PARF cuts may have spooked luxury car buyers, dragging down high-end COE premiums: Analysts


SINGAPORE: Certificate of Entitlement (COE) prices on Friday (Feb 20) were largely unmoved by the sweeping cuts to car scrapping rebates announced in Budget 2026, with one notable exception – luxury car buyers.

Mr Ng Lee Kwang, director at Octagon Motors Group, said he heard that some buyers had already cancelled orders ahead of the exercise. “Especially those who are buying (BMW) 7 series, (Toyota) Vellfires,” he said.

For most other buyers, however, it was simply too late to react.

Many buyers would have already committed to orders and paid deposits before Prime Minister Lawrence Wong announced the changes during his Budget 2026 speech on Feb 12, leaving little room to walk away.

The standard practice in Singapore is for buyers to sign a sales contract with a substantial deposit before a dealer bids for COEs over the next few auctions. Most of those contracts were already in place before the Budget announcement

“Forfeiting a deposit may not make financial sense,” said Mr Jake Ler, chief marketing officer at Motorist Singapore.

The timing was compounded by the Chinese New Year holiday, noted Mr Ng Lee Kwang, director at Octagon Motors Group.
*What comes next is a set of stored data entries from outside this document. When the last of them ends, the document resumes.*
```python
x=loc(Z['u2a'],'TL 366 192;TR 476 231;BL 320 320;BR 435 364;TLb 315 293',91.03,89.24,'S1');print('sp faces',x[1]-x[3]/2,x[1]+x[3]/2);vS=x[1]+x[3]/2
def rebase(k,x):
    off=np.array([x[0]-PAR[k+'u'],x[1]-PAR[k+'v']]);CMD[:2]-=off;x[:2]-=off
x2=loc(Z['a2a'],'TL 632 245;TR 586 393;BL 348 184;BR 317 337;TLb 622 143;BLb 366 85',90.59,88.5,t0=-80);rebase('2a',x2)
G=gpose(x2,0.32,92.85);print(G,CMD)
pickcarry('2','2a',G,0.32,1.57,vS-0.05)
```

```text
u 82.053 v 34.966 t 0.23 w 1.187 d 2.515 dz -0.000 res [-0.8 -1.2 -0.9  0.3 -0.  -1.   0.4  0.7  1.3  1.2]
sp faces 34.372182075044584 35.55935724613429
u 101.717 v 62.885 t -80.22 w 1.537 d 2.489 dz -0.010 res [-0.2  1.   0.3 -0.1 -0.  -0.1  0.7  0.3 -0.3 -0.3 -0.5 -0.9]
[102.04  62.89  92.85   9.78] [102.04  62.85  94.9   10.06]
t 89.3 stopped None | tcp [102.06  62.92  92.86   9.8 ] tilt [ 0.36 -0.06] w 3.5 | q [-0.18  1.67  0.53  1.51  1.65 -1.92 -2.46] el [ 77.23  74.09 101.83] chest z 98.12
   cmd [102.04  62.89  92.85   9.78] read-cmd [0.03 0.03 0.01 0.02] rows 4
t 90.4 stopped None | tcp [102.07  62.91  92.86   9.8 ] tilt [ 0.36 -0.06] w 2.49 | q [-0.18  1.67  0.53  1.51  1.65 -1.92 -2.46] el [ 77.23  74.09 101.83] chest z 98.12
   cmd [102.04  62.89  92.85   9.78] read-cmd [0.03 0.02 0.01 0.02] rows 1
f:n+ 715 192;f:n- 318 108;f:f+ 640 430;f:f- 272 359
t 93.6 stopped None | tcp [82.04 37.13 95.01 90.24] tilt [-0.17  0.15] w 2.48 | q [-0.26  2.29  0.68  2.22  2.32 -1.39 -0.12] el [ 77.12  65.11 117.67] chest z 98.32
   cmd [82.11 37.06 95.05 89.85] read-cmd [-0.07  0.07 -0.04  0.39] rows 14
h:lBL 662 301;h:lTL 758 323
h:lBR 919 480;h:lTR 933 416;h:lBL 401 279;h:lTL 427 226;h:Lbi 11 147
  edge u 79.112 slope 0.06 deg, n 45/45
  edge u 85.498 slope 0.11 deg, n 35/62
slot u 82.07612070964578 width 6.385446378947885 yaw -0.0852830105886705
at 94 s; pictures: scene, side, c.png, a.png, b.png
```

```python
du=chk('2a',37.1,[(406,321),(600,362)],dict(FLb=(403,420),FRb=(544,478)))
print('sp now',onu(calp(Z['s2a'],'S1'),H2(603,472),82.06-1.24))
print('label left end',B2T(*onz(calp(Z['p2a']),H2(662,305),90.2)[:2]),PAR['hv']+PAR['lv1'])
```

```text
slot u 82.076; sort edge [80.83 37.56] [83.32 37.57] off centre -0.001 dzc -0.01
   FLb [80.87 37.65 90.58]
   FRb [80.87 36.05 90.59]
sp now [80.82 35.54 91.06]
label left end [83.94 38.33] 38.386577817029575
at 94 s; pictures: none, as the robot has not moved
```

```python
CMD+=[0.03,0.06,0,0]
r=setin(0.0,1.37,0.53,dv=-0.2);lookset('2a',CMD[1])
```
Some dealers had already closed for the festive break and had yet to reopen when the COE bidding exercise ended.

Under changes to the Preferential Additional Registration Fee (PARF) scheme, rebates for scrapping a car before its 10-year COE expires will be reduced by 45 percentage points and capped at S$30,000 (US$24,000). 

Previously, car owners who deregistered their vehicles before the 10-year COE expired could receive rebates of between 50 and 75 per cent of the Additional Registration Fee (ARF) paid, capped at S$60,000.

“We will only see the effects of the PARF change in the next few auctions as buyers and dealers have a chance to respond,” said Associate Professor Walter Theseira of the Singapore University of Social Sciences’ business school.